TRENTOLA DUCENTA – Era uscito per lavorare, come in una giornata qualsiasi. A casa, però, Francesco Dergano non è più tornato. Il giovane operaio di Marcianise, 23 anni, è morto all’ospedale Cardarelli di Napoli, dove era stato ricoverato d’urgenza dopo il gravissimo incidente sul lavoro avvenuto sabato scorso a Trentola Ducenta. Troppo profonde le conseguenze del trauma riportato dopo essere rimasto schiacciato da un muletto.

Francesco era dipendente della Eurocarrelli, ditta di San Marco Evangelista specializzata nella manutenzione di carrelli elevatori. Si trovava in un cantiere quando si è consumato l’infortunio. La dinamica è ancora al vaglio degli inquirenti, chiamati ora a ricostruire ogni passaggio: la posizione del mezzo, le operazioni in corso, le condizioni dell’area di lavoro e il rispetto delle procedure di sicurezza.

Subito dopo l’incidente, le condizioni del 23enne sono apparse gravissime. La macchina dei soccorsi si è attivata rapidamente e, vista la delicatezza del quadro clinico, è stato disposto il trasferimento in eliambulanza al Cardarelli. Nel presidio partenopeo i medici hanno tentato ogni strada, ma il trauma da schiacciamento non gli ha lasciato scampo. Dopo giorni di speranza e apprensione, ieri è arrivata la notizia più dolorosa. Domani, intanto, è previsto il conferimento dell’incarico per l’autopsia presso la Procura di Napoli Nord: sarà il primo atto formale per avviare gli accertamenti sulla tragedia, l’ennesima morte sul lavoro che scuote il territorio. I familiari di Francesco Dergano sono rappresentati dall’avvocato Andrea Piccolo.

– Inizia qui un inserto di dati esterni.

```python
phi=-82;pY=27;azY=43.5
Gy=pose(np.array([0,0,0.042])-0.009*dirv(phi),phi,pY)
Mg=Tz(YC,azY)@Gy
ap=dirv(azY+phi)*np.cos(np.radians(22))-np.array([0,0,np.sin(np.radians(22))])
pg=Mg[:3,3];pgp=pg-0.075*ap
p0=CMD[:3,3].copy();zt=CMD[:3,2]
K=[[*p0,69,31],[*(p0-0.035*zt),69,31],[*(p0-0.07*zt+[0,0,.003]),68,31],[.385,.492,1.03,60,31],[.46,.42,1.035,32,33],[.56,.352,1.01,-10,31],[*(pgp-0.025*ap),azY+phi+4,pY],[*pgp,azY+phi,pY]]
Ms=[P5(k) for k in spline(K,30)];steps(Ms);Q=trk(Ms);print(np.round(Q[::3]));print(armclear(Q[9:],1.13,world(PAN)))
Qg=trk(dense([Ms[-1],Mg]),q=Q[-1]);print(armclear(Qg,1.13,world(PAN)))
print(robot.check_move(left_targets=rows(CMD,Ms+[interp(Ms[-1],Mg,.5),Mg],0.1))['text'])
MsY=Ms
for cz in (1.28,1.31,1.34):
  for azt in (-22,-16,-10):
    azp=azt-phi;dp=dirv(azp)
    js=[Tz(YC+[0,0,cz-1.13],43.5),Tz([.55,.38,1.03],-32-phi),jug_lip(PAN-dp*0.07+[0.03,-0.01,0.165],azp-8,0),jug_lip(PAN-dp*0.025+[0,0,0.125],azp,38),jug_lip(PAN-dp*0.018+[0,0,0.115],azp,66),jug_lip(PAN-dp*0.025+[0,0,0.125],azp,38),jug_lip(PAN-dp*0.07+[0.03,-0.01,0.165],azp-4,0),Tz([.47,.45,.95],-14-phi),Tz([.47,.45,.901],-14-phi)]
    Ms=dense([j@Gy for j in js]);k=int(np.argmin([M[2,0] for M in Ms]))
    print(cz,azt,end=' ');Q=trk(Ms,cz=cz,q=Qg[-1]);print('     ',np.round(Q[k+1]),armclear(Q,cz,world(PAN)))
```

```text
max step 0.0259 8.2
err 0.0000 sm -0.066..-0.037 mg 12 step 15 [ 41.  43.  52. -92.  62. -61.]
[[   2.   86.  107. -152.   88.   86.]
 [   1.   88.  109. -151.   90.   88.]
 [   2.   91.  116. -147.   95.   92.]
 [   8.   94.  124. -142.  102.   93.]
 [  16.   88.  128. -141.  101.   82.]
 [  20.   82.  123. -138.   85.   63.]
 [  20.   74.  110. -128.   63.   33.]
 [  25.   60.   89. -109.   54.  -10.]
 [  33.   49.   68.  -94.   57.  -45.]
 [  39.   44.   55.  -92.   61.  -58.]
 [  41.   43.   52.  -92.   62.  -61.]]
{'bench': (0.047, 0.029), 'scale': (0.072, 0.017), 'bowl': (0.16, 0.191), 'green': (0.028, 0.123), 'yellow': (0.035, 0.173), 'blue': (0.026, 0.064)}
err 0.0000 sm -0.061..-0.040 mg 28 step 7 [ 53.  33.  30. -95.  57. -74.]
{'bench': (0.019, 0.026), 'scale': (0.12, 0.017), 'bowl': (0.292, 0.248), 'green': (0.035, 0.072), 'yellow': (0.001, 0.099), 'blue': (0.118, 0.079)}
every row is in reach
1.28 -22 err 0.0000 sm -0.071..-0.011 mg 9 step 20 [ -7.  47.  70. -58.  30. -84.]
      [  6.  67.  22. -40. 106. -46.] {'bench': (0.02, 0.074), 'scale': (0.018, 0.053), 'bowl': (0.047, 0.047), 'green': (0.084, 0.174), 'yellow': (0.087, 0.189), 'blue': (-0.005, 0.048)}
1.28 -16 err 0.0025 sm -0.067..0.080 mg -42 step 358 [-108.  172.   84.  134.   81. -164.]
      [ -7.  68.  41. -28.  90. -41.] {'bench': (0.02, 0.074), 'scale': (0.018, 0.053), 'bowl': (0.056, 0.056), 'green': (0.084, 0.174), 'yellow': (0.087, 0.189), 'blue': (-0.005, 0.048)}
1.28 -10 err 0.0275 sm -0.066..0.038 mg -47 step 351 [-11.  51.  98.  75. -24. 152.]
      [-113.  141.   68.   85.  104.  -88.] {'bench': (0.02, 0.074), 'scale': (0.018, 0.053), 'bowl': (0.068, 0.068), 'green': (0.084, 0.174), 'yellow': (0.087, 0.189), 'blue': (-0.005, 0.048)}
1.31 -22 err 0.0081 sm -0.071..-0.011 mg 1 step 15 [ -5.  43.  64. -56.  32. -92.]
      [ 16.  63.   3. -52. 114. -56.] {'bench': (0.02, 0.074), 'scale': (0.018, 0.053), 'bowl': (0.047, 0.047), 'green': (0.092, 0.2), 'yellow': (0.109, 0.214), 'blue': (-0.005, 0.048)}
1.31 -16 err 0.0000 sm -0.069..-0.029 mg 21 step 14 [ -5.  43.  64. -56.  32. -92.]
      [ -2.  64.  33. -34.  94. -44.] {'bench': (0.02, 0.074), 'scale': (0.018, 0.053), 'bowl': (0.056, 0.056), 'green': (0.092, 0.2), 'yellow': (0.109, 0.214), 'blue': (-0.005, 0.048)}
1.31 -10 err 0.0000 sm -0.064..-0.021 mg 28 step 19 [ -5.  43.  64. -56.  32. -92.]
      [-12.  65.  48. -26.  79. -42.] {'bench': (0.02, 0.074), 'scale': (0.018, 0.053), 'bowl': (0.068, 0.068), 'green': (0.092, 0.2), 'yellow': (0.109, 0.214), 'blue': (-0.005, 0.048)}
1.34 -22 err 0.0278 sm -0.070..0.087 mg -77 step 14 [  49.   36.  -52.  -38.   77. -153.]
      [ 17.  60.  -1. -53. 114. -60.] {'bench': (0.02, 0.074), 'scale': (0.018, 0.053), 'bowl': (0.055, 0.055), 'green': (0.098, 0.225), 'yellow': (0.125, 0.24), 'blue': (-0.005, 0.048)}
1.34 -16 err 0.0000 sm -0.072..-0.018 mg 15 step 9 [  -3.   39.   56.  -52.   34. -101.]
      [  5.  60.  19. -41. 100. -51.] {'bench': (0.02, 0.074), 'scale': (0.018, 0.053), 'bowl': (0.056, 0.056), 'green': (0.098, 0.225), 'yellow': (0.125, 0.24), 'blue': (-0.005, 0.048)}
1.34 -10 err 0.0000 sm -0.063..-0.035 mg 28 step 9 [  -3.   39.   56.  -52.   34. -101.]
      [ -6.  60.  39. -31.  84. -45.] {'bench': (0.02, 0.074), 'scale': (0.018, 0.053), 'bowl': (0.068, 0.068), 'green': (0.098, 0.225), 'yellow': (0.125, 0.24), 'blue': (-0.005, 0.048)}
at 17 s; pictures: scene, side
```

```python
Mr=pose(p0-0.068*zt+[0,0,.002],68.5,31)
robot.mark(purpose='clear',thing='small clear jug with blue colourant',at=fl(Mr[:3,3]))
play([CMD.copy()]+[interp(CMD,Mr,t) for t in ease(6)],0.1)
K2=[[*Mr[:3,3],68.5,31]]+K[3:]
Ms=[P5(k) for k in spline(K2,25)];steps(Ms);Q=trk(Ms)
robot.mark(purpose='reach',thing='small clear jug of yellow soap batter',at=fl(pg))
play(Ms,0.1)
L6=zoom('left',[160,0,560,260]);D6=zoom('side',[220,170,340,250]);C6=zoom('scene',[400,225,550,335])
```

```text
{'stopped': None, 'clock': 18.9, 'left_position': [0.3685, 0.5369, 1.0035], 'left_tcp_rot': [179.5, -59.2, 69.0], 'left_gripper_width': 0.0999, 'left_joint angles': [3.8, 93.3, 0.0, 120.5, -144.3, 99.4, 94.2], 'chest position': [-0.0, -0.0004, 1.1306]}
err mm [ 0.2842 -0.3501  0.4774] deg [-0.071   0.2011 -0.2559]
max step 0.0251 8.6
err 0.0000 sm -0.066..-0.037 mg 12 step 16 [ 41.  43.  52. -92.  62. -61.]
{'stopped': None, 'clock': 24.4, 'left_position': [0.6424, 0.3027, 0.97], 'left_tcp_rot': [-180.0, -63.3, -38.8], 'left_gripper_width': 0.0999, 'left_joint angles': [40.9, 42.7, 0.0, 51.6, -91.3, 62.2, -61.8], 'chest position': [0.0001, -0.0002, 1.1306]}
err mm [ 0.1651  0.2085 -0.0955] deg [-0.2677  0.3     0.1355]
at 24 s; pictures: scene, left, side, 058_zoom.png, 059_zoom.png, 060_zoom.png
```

A dare pubblicamente l’annuncio della morte è stato anche don Giuseppe Di Bernardo, parroco della chiesa di Sant’Andrea Apostolo di Capodrise. “Francesco è un angelo in cielo. Una preghiera per la sua anima e per la sua famiglia devastata”, ha scritto il sacerdote sui social. Un messaggio che in poche parole ha raccolto lo sgomento di chi lo conosceva e il dolore di una comunità colpita da una perdita improvvisa.

Marcianise si prepara ora a proclamare il lutto cittadino. Lo ha annunciato la sindaca Maria Luigia Iodice, che ha parlato di Francesco come dell’ennesimo giovane della città morto mentre svolgeva il proprio lavoro. La sua scomparsa, ha sottolineato la prima cittadina, lascia “una ferita profonda” e un dolore che attraversa tutta la comunità. Davanti a una tragedia simile, ha aggiunto, le parole non bastano ad alleviare la sofferenza dei genitori, dei familiari e di quanti gli hanno voluto bene.

Iodice ha richiamato il silenzio composto di una città che si stringe attorno alla famiglia Dergano, ma anche la necessità di una riflessione più ampia. Le morti sul lavoro, ha evidenziato, non possono essere liquidate come fatalità. “Da medico, da madre e da sindaco”, ha detto, resta l’amarezza per una scia di vittime che continua a colpire il Paese. Le norme esistono, ma ogni vita spezzata impone una responsabilità collettiva e il dovere di chiedersi cosa ancora debba essere fatto per fermare tragedie come questa. Marcianise, intanto, si raccoglie nel dolore, nel ricordo e nella preghiera per Francesco.